I am doing some research on (how to) once I have my scene ready.
upload this to a server or something similar.
My question its how do you show your work to the client once you have the level ready?
so the client can walk inside the scene

its out there a tutorial about this? what are the key words that I should look for?

You seem to be the right person to ask. your work its great!
Thanks so much.
Regards

This is something I continue to think about as well, and I think it depends. In general, it seems the common way I’ve seen is to upload the packaged build to a server and have the client download it. Seems to be the easiest way, but if the clients’ computer is old and can’t handle running it smoothly, then the overall experience is reflected poorly. For me, clients usually come into the office to check out the progress and give feedback. The end result would be something that would be implemented into a sales center type of space, where it’s up and running on a machine that can run it well.

Otherwise, you can do a web version of it and upload it to a host and send the link over the client, or deploy it to mobile and they can download it from the app store. Of course, you’ll have to tweak and optimize your scene so it runs and looks good on mobile since they have different limitations.

very clean lightmaps! production quality? how long it takes you to bake this whole scene?? Amazing work btw :slight_smile:

I totally agreed.
I have a very powerful system including new GTX1080 but I feel it’s still not enough to clients with high price tag. Also I believe web version is still under developed stage. In VIVE, project quality should be down and In Rift, controller is not officially released yet. I think it takes more time to go to the commercial market as major BUT I believe it will come soon…^^

Amazing work! It looks really clean and crispy!

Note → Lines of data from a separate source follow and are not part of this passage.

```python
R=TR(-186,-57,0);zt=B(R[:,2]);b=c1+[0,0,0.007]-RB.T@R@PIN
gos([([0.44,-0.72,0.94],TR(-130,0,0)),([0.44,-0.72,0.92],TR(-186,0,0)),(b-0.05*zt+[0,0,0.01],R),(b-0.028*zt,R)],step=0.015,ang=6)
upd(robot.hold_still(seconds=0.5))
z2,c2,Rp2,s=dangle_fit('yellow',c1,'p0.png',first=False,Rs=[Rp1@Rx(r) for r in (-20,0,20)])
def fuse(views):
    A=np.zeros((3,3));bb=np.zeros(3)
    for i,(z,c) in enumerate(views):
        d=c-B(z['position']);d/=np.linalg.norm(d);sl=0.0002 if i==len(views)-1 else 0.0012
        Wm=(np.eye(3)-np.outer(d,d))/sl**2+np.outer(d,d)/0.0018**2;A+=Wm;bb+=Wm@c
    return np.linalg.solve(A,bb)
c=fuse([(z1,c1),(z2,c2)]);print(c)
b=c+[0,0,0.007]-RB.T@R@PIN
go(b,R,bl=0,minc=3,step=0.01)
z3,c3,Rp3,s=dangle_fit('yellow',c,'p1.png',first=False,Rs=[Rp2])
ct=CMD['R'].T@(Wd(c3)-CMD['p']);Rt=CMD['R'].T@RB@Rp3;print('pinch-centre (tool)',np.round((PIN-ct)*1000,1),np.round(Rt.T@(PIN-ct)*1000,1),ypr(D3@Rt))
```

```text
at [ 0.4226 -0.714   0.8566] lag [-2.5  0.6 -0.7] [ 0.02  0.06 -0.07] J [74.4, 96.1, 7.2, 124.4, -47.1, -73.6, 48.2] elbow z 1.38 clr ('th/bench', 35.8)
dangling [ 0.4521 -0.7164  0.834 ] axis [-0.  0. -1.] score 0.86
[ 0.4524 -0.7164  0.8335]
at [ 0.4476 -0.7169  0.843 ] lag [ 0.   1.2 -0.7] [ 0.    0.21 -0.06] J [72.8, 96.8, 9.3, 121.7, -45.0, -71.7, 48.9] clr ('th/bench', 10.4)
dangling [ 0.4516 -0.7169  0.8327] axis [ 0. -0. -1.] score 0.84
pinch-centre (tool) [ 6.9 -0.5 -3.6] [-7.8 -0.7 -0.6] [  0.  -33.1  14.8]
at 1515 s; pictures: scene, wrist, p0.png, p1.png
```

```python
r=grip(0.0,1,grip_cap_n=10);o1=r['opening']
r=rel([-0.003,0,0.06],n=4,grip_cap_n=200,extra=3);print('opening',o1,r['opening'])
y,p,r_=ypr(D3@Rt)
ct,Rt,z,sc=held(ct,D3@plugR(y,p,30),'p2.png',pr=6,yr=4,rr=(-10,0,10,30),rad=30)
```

The scene took around 5-6 hours to build using a renderfarm of 10 computers at work. I modified the baselightmass.ini file to increase the numhemisphere value and some other stuff using Rafael’s guide, so that increased the light build time dramatically.

Hello! i’m relatively new to Unreal and i’m gathering all the information i can!..You refer to Rafaels guide? is this an actual document that is available or are you saying under his guidance ha ha?